RUMAH-MUSLIMIN.COM - Mengemis atau meminta-minta merupakan perbuatan yang tidak disukai oleh Allah Swt dan Rasul-Nya. Islam mengajarkan kepada umatnya untuk bekerja dengan berusaha dan berdoa, terlebih lagi jika kondisi badan/fisik yang masih muda dan bugar. Karena Rasulullah Shallallahu 'alaihi wa sallam pun bekerja dan tidak pernah mengemis dalam keadaan apapun, bahkan menurut salah satu riwayat Rasul Shallallahu 'alaihi wa sallam pernah dalam keadaan susah namun beliau tidak pernah mengemis.

Selain itu Rasulullah Shallallahu 'alaihi wa sallam pernah menyampaikan bahwa tangan diatas (memberi) lebih baik daripada tangan di bawah (meminta-minta/mengemis).

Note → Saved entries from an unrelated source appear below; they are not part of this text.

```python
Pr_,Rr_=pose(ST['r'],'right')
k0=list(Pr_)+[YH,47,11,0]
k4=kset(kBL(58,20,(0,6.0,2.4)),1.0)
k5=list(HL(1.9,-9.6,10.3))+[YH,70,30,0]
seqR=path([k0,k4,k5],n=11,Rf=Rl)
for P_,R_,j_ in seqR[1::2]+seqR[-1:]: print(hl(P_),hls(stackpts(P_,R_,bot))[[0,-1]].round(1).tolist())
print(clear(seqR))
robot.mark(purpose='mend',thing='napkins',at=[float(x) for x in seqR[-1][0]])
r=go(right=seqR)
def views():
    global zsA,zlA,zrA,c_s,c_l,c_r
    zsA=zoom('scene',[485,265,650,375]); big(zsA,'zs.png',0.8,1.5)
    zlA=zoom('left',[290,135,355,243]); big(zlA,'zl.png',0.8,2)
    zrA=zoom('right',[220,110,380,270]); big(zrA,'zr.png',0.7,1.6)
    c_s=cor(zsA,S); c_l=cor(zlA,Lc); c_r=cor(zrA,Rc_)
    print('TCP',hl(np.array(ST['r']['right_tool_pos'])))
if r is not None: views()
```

Hal ini menandakan orang yang memberi derajatnya lebih baik disisi Allah Swt dibandingkan orang yang mengadahkan tangannya di bawah untuk meminta-minta ataupun mengemis.

Di tempat kita tinggal, sepanjang jalan, lampu merah dan tempat lainnya mungkin kita pernah melihat ada pengemis/tukang minta-minta dengan dalih uang yang didapatkan untuk membeli makanan. Metode yang mereka lakukan dengan berbagai cara seperti membawa pasangan, membawa anak, duduk disamping jalan raya untuk diberi belas kasihan dll.

Padahal mereka yang mengemis tersebut masih anak-anak, ibu-ibu, bapak-bapak yang tubuhnya kuat dan masih bisa bekerja.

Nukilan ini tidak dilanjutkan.